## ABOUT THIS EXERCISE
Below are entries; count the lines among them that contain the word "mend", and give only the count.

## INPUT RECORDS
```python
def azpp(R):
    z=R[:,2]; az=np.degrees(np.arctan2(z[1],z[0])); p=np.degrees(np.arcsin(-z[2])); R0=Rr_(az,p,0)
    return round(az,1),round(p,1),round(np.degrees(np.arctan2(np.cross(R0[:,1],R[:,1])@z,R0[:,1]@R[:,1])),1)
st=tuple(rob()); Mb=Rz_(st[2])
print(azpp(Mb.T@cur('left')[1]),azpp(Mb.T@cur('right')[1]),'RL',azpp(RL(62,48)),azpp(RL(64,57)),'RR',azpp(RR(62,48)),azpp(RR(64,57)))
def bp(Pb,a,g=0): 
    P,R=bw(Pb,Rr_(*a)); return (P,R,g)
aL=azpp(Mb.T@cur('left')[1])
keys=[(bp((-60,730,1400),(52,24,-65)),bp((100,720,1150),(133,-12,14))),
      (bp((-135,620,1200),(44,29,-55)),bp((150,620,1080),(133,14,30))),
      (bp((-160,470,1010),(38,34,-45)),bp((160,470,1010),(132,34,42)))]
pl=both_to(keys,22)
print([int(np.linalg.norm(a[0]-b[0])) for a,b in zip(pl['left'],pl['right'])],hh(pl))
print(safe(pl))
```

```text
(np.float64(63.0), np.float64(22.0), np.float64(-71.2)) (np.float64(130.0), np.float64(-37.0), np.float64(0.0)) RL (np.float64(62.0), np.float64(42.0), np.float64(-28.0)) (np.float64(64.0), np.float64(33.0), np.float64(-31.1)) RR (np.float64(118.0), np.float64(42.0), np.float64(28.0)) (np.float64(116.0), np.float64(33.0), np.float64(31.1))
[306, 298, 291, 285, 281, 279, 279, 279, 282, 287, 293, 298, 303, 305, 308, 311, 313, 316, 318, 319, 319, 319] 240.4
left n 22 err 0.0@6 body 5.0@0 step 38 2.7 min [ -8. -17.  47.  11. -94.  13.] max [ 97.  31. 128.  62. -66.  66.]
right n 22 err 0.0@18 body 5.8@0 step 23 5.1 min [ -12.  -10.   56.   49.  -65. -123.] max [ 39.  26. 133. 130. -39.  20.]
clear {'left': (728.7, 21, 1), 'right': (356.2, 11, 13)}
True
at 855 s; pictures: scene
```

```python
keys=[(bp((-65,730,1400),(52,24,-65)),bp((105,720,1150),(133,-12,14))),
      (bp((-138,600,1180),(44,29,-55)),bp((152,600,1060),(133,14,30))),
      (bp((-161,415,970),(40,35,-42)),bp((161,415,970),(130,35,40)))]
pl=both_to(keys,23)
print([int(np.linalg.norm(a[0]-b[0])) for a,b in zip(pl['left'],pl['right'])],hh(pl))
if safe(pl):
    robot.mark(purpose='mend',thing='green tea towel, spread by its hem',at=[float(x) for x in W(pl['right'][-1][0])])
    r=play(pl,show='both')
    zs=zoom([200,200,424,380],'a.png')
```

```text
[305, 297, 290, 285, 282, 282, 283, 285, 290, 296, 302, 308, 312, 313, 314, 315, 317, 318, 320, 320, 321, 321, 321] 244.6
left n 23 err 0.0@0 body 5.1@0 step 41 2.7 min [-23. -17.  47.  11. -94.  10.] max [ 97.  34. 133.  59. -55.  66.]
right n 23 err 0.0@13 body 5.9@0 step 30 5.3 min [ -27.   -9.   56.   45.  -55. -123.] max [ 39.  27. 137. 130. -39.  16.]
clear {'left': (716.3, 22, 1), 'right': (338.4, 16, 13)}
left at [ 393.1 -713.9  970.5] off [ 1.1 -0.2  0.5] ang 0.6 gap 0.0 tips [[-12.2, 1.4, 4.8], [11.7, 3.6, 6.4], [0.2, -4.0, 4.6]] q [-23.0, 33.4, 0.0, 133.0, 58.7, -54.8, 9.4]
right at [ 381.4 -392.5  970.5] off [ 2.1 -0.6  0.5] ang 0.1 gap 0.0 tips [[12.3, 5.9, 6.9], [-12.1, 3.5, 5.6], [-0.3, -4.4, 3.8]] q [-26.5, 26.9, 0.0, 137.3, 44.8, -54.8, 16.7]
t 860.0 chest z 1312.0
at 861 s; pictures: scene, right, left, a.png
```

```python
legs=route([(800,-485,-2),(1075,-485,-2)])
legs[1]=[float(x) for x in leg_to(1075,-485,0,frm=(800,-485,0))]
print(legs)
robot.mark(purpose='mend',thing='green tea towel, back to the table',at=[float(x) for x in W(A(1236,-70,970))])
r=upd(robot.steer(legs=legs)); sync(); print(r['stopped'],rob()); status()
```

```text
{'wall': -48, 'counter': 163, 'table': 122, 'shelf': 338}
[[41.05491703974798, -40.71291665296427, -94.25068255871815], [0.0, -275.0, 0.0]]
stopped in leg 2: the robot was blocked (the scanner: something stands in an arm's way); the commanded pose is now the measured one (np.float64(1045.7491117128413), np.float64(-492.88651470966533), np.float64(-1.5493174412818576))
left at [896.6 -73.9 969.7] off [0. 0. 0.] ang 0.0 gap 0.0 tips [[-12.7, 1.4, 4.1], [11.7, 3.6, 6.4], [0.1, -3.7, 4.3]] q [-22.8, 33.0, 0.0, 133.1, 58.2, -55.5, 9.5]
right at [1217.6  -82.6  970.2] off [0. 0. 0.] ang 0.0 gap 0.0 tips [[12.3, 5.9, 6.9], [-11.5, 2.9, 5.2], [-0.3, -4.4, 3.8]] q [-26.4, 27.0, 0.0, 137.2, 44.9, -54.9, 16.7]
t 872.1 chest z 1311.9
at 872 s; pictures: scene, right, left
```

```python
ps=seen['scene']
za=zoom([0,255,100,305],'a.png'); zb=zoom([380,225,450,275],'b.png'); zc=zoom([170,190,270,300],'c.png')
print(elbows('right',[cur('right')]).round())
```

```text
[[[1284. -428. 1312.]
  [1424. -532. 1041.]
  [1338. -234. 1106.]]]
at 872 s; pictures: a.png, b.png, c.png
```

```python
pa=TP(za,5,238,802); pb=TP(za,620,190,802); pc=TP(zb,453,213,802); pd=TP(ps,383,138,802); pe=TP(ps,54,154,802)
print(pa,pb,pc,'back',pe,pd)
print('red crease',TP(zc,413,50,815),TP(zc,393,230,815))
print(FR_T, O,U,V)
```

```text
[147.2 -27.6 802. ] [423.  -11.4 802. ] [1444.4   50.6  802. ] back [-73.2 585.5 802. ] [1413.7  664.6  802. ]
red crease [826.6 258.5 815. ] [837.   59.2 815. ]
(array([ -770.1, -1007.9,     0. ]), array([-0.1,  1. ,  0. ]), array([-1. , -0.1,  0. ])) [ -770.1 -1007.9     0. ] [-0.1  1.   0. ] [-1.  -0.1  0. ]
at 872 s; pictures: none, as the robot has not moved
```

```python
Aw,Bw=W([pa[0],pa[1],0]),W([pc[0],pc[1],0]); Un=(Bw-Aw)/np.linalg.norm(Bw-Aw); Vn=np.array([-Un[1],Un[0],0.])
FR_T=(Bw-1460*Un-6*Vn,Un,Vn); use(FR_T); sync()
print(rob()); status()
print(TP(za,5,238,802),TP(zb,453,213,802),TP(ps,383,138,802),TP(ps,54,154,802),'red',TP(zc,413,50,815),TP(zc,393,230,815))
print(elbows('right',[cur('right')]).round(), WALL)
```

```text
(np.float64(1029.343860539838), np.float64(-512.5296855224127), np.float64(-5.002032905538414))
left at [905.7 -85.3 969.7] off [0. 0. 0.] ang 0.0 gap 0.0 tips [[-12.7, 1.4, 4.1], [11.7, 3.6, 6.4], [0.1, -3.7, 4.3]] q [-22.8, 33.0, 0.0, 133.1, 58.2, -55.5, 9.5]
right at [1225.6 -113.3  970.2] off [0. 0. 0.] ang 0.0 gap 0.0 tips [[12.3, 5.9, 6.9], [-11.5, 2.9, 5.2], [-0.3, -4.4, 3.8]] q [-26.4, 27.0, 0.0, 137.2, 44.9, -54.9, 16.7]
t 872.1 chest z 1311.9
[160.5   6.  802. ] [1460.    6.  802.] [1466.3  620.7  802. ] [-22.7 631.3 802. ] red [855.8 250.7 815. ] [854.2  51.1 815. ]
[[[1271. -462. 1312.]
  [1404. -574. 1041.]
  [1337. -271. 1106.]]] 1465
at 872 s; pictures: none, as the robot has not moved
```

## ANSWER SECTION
2